The large vessel effects that persist in GRE-EPI fMRI can be suppressed with SE-EPI fMRI at ultrahigh-, but not at low magnetic fields. SE-EPI fMRI responds to apparent T2 changes both in the extra-vascular space around micro-vasculature (capillaries and small post-capillary venules) and in blood itself (van Zijl et al. 1998; Ugurbil et al. 1999; Ugurbil et al. 2000; Uludag et al. 2009). The spatially inaccurate intra-vascular effects in veins are suppressed at ultrahigh fields, because the apparent T2 of venous blood decreases precipitously with increasing magnetic field magnitude (see Duong et al. 2003; Uludag et al. 2009 and references therein); it is diminished from ~180 ms at 1.5 Tesla (Barth and Moser 1997) to ~6 ms at 9.4 Tesla (Lee et al. 1999), significantly smaller than brain tissue T2; thus, at TE values that correspond approximately to grey matter T2, which would be optimal for detection of functional mapping signals associated with parenchyma at such field strengths, the blood signal would be significantly diminished, and even undetectable. At 3T, ~50% of the SE-EPI fMRI signals were shown to arise from blood (Norris et al. 2002). But at 7T, the blood contribution was estimated to be less than 10% at echo times matching grey matter T2 (Duong et al.)

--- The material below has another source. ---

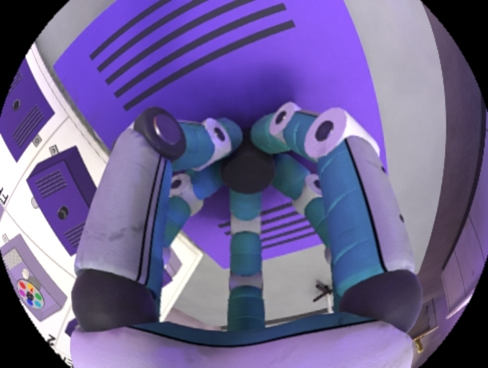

So be aware that all vessel types containing dHb, ranging from capillaries to large veins contribute to the T2* GRE fMRI, the main technique used in fMRI. However, the large vein contribution dominates GRE fMRI at all magnetic field strengths. Thus, GRE fMRI suffers from inaccuracies in functional mapping, because of large vessel contributions.

 

5.02c Clinical Applications

 

fMRI in the spine. Courtesy: Academic Hospital Maastricht, department of Radiology

 

The application of fMRI is extending very fast and is also used a lot by psychiatrists. As mentioned before, we started with finger tapping, language, visual stimuli etc etc.

Some websites about fMRI including anatomy:

5.03 Questions

LEARNING – EVALUATION MOMENT:          

After this introduction of MORE ADVANCED APPLICATIONS of EPI RF Sequences and at the end of the module you should be able:    

                       

  • To understand the acronyms and abbreviations in this part of the module and from those EPI RF sequences.
  • To have an in depth knowledge of the behavior, contrast and special effects of those BOLD and fMRI EPI RF sequences.
  • To understand the indication and techniques of those BOLD and fMRI EPI RF sequences.
  • To describe various applications for the use of those BOLD and fMRI EPI RF sequences.

At the end of this module you should have the skills to design imaging protocols for MRI exams, choosing the best method and contrast of those EPI RF sequences discussed in this part of the module.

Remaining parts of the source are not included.